8. Private equity isn’t incentivized to close the gaps
Private equity investors have been piling into subsidized broadband builds with short investment horizons and plans to sell within five to ten years. With an investment model demanding high returns, this will come with a wave of consolidation, higher prices, and poorer service in the long run.

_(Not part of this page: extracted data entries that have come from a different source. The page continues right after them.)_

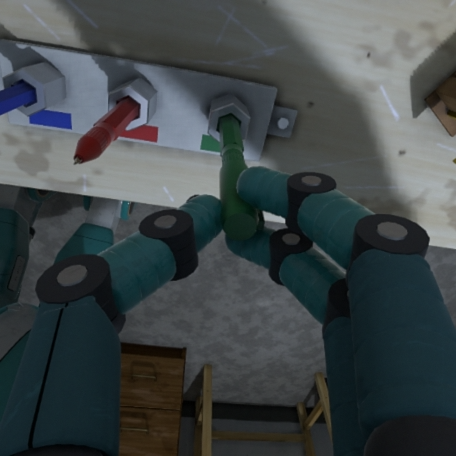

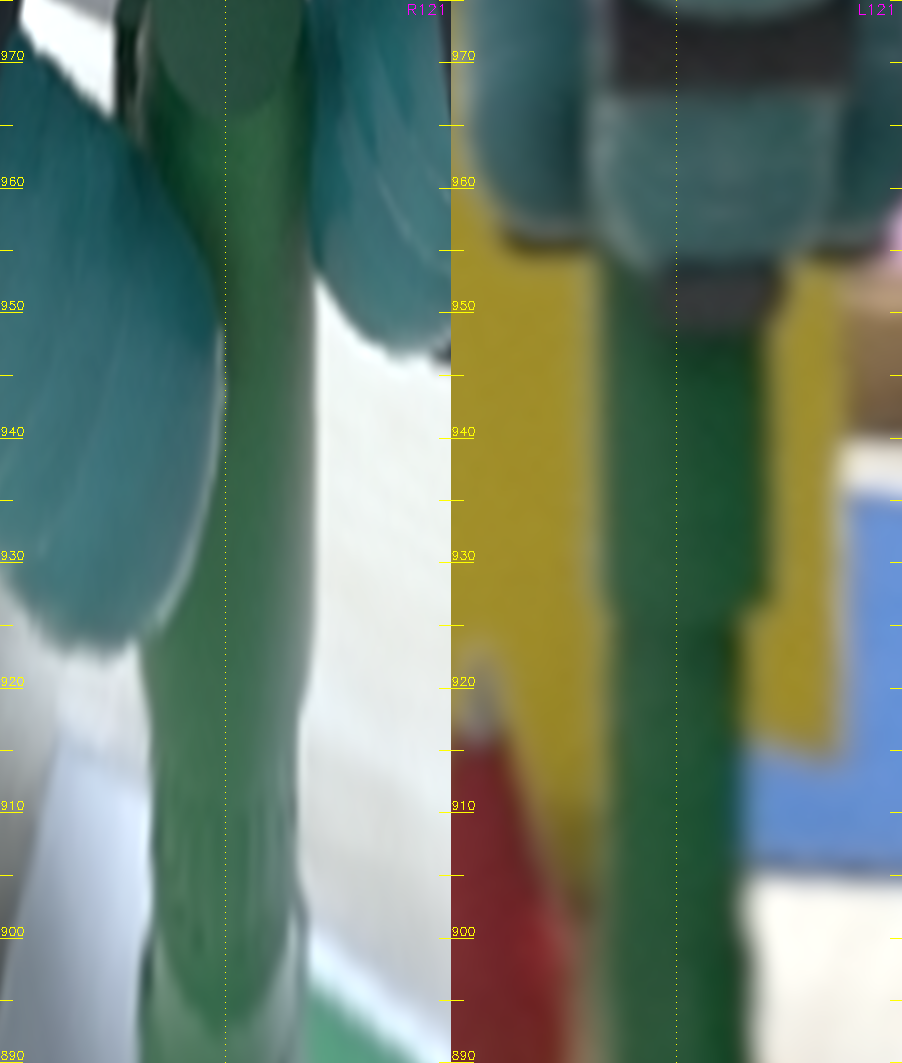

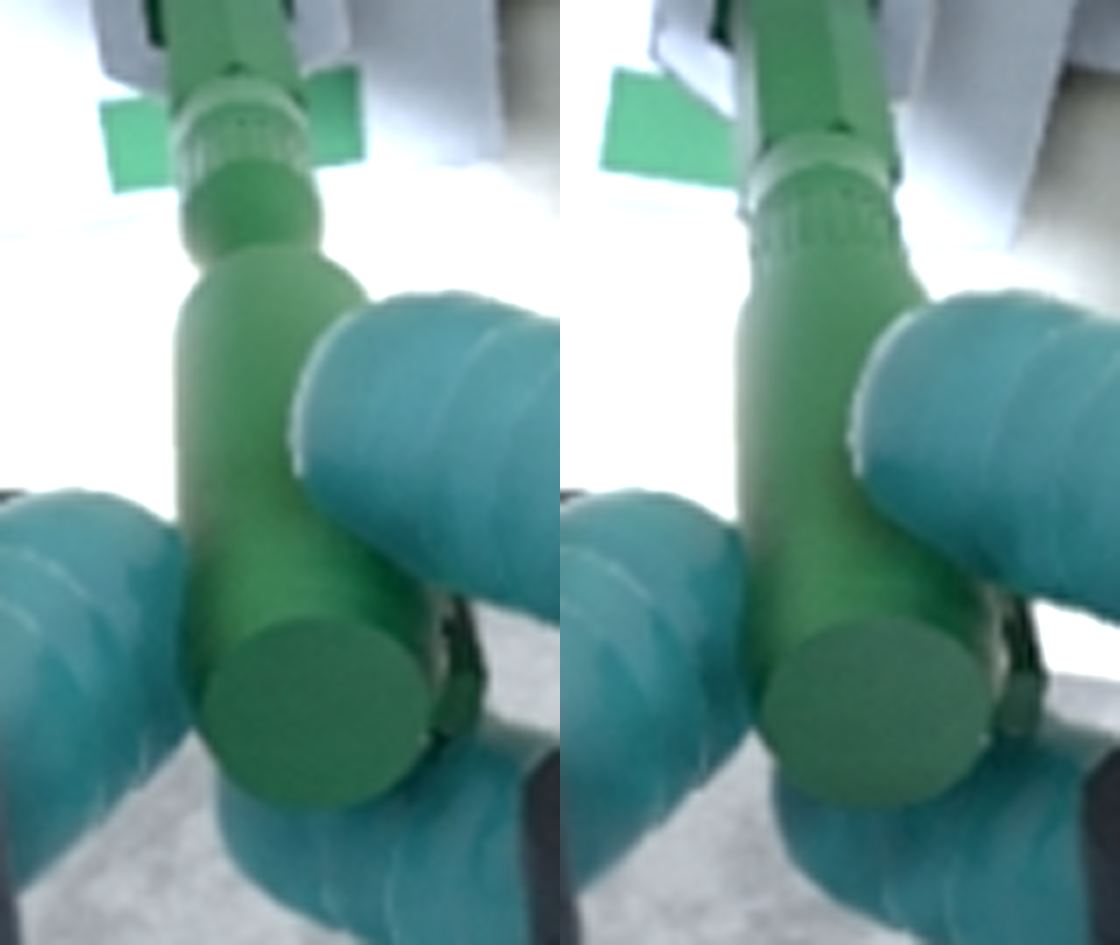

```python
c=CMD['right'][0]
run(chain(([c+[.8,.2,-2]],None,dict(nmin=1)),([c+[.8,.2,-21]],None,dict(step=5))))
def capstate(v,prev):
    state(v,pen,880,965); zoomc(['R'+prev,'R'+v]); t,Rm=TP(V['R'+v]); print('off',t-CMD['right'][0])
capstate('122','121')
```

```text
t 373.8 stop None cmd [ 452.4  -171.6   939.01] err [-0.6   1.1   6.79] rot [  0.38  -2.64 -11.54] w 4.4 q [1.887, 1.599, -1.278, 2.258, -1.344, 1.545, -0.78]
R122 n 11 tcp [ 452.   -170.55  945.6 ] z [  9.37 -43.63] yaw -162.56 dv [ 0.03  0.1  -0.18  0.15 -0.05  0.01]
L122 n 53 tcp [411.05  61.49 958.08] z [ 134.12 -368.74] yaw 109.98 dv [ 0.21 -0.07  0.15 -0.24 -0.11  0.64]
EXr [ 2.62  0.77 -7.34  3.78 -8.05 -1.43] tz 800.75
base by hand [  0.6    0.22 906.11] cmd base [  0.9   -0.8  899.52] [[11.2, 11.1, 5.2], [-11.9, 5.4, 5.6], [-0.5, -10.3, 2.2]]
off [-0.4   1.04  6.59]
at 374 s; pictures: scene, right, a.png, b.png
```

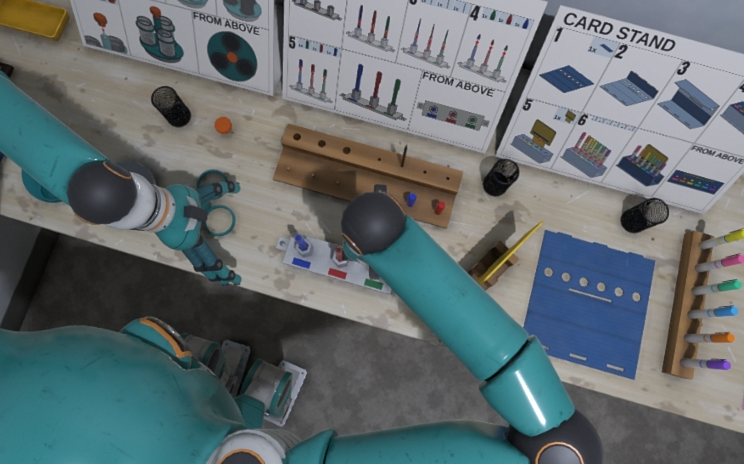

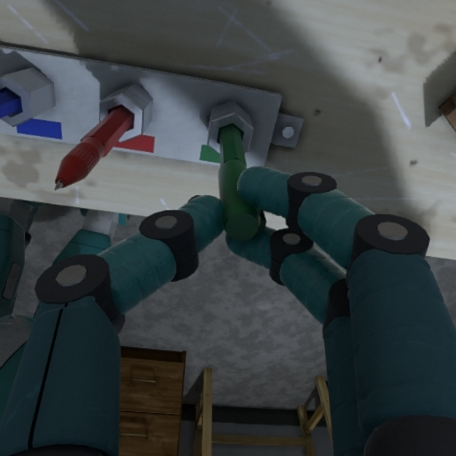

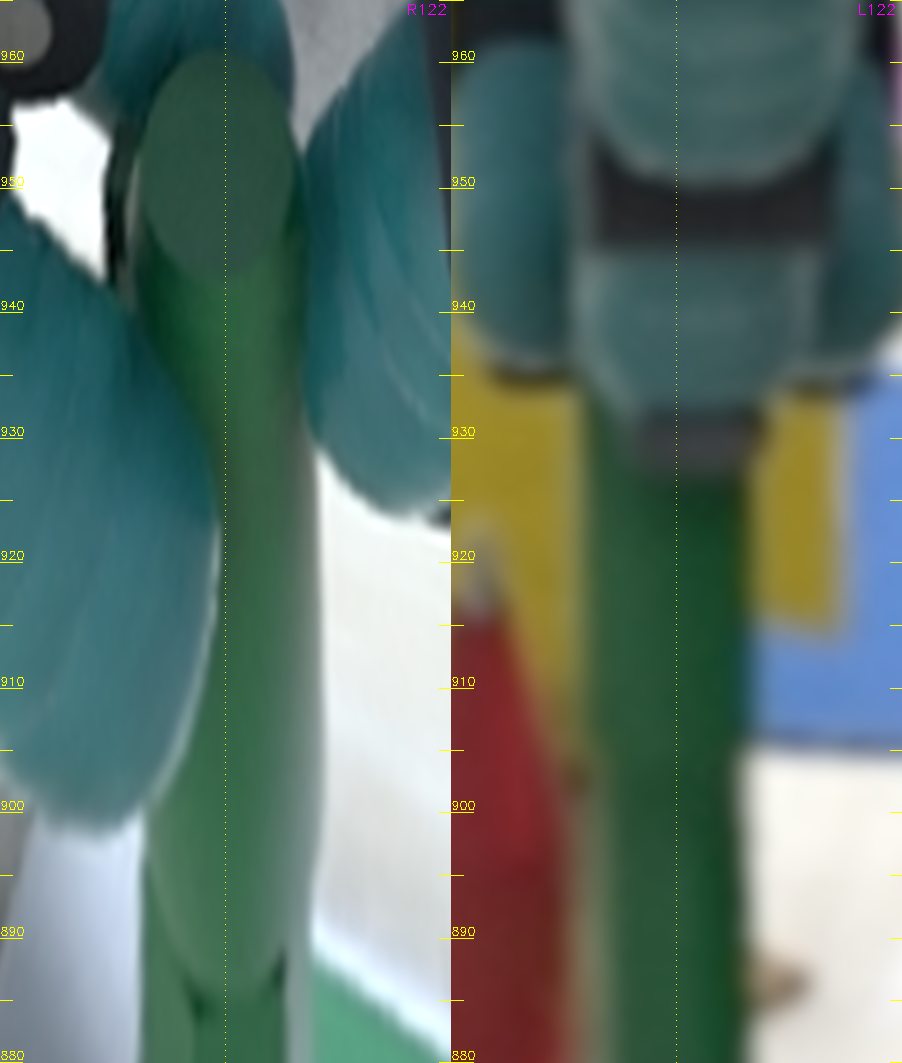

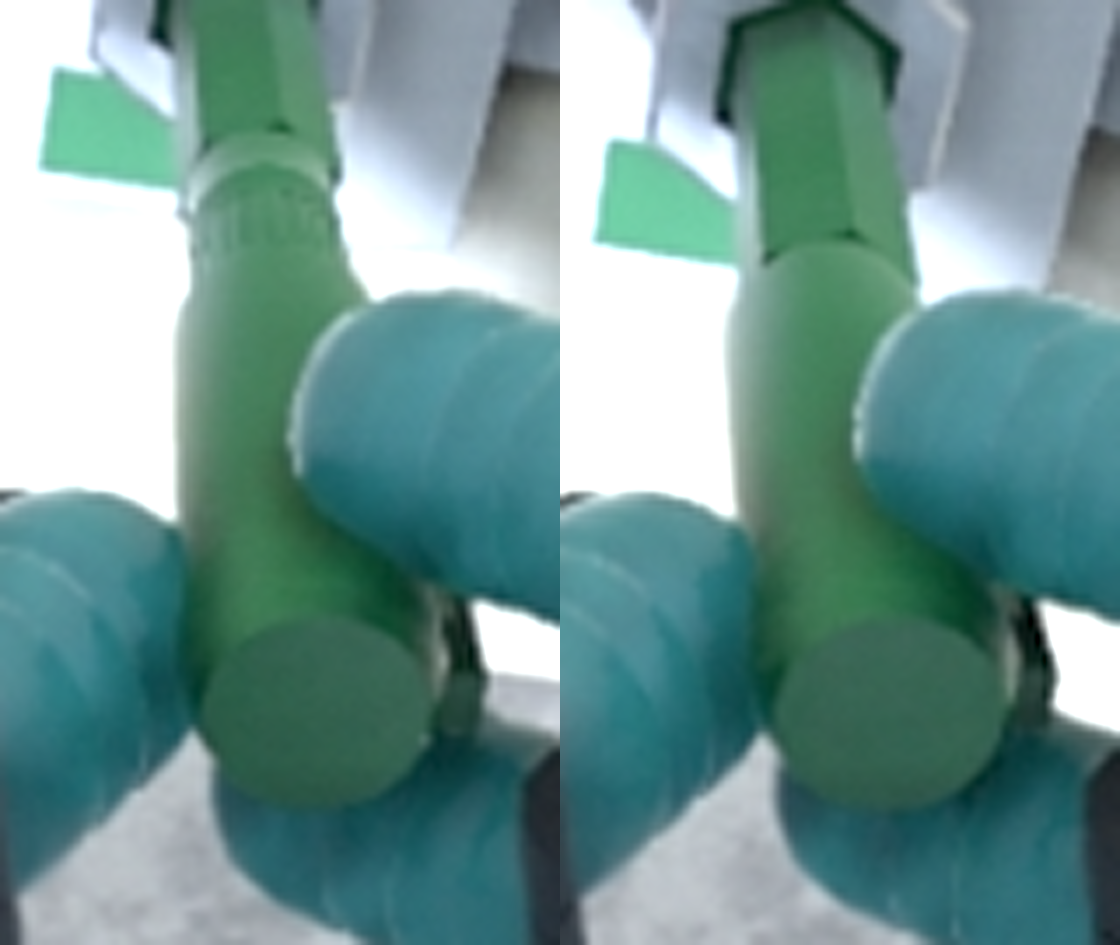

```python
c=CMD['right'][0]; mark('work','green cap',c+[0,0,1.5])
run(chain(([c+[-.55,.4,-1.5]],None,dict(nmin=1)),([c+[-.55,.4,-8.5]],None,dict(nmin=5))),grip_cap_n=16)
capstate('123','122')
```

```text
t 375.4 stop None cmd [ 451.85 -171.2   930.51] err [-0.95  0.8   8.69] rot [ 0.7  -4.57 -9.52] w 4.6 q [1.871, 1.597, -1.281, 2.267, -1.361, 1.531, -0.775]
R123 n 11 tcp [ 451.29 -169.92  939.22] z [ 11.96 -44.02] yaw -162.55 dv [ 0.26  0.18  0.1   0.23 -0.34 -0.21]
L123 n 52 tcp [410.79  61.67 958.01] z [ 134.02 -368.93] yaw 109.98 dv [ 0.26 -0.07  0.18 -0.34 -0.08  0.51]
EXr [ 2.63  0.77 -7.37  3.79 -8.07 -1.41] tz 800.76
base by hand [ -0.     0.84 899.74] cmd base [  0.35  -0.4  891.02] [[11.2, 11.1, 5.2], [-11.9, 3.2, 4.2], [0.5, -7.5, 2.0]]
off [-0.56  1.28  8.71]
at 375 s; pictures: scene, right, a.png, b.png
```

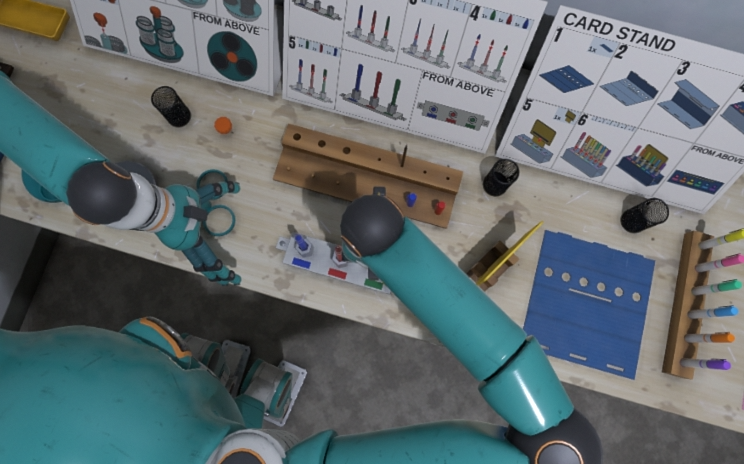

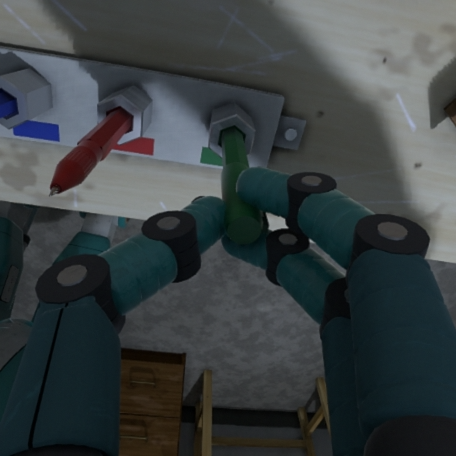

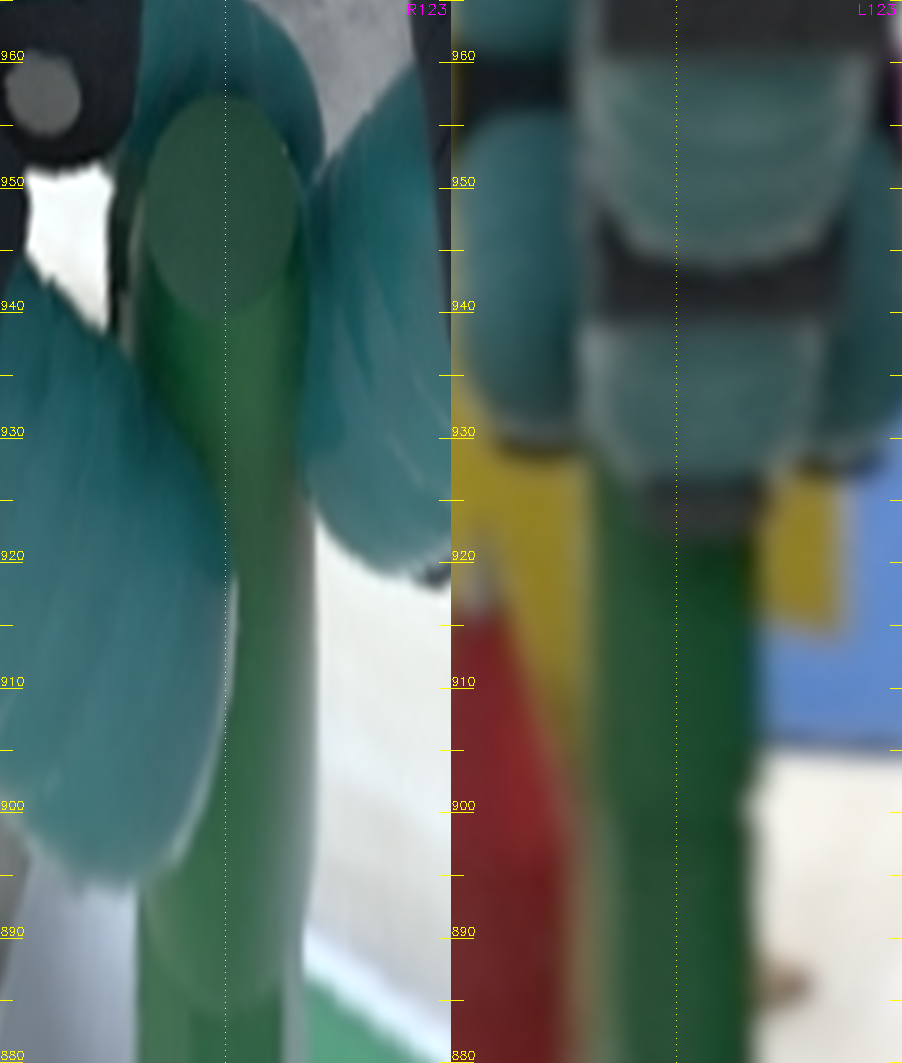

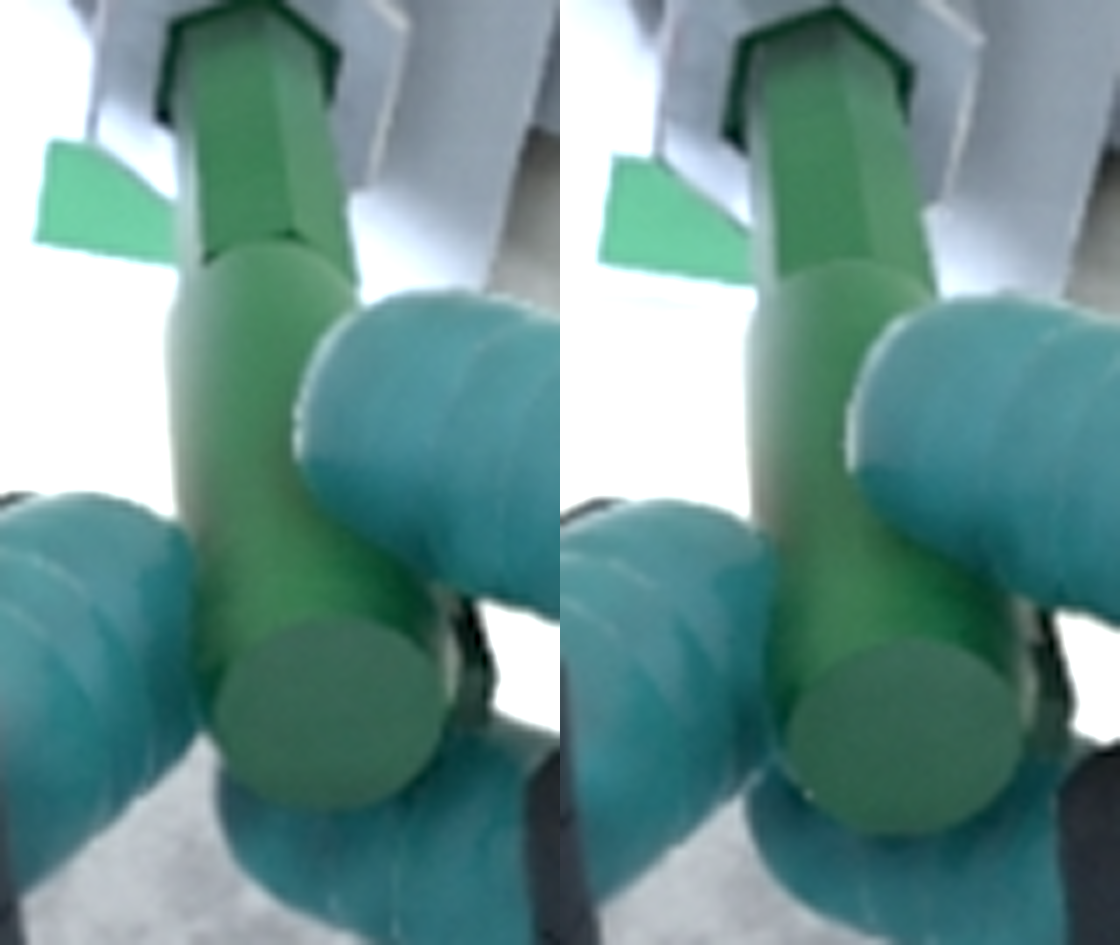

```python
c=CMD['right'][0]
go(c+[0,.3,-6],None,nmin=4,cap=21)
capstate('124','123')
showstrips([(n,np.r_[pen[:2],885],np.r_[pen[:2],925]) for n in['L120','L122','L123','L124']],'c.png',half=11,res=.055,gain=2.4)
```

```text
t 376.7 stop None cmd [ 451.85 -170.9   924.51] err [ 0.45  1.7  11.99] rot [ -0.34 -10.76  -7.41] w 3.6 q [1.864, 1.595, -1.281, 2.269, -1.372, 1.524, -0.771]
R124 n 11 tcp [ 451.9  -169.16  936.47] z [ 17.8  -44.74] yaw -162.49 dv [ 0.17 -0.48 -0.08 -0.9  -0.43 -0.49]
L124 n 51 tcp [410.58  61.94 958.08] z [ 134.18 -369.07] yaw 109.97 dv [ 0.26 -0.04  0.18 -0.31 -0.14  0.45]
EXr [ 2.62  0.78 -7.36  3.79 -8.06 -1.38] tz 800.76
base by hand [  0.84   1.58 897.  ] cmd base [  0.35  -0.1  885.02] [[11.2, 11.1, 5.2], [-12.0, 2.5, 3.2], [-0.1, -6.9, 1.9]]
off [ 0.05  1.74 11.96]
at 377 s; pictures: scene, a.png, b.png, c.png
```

At the same time, with reduced BEAD investment, many of the hardest-to-reach areas will no longer be attractive to these private investors. That means communities on the fringe being left out altogether unless they can access alternative forms of patient, affordable capital to build their own solutions.
BEAD sets a new baseline — but it’s only the beginning.
Everyone with a stake in universal connectivity — which is all of us — needs to face the reality that BEAD alone will not get the job done. What it does give us is a new foundation to build on to make sure every home, business, school, and library has the connectivity needed to thrive in the digital economy.
At Connect Humanity, we’re raising and deploying affordable capital to help fund community-rooted broadband networks in rural and low-income areas left behind by traditional markets. We’re developing new financing partnerships to support digital skills and adoption programs — because infrastructure only changes lives when people can afford and use it. By creating financing solutions to these twin challenges of connectivity and adoption, we aim to catalyze and sustain a new market for broadband that can close the digital divide — and keep it closed.
Internet for all grows the economy and provides opportunities for everyone. BEAD has laid the foundation. Now we must work together to cross the finish line.